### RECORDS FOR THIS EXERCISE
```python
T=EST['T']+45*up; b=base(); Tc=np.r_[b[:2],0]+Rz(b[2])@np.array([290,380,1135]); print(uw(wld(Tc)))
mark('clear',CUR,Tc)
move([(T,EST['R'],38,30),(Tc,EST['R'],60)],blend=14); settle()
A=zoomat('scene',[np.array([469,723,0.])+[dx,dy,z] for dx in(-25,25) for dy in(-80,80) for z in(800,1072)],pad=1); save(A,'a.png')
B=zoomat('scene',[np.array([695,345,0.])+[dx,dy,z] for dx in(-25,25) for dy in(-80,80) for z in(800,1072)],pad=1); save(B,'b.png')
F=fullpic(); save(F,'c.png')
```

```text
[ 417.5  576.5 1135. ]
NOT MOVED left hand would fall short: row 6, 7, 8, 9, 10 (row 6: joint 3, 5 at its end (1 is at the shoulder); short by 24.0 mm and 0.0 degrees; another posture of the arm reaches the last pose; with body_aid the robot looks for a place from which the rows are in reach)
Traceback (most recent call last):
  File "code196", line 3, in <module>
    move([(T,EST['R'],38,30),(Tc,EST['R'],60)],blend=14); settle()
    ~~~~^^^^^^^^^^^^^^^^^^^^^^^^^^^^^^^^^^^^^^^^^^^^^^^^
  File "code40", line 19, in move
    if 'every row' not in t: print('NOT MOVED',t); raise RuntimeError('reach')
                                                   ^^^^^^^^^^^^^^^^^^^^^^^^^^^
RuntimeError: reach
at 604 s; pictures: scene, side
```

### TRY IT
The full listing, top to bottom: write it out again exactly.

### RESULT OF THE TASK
```python
T=EST['T']+45*up; b=base(); Tc=np.r_[b[:2],0]+Rz(b[2])@np.array([290,380,1135]); print(uw(wld(Tc)))
mark('clear',CUR,Tc)
move([(T,EST['R'],38,30),(Tc,EST['R'],60)],blend=14); settle()
A=zoomat('scene',[np.array([469,723,0.])+[dx,dy,z] for dx in(-25,25) for dy in(-80,80) for z in(800,1072)],pad=1); save(A,'a.png')
B=zoomat('scene',[np.array([695,345,0.])+[dx,dy,z] for dx in(-25,25) for dy in(-80,80) for z in(800,1072)],pad=1); save(B,'b.png')
F=fullpic(); save(F,'c.png')
```

```text
[ 417.5  576.5 1135. ]
NOT MOVED left hand would fall short: row 6, 7, 8, 9, 10 (row 6: joint 3, 5 at its end (1 is at the shoulder); short by 24.0 mm and 0.0 degrees; another posture of the arm reaches the last pose; with body_aid the robot looks for a place from which the rows are in reach)
Traceback (most recent call last):
  File "code196", line 3, in <module>
    move([(T,EST['R'],38,30),(Tc,EST['R'],60)],blend=14); settle()
    ~~~~^^^^^^^^^^^^^^^^^^^^^^^^^^^^^^^^^^^^^^^^^^^^^^^^
  File "code40", line 19, in move
    if 'every row' not in t: print('NOT MOVED',t); raise RuntimeError('reach')
                                                   ^^^^^^^^^^^^^^^^^^^^^^^^^^^
RuntimeError: reach
at 604 s; pictures: scene, side
```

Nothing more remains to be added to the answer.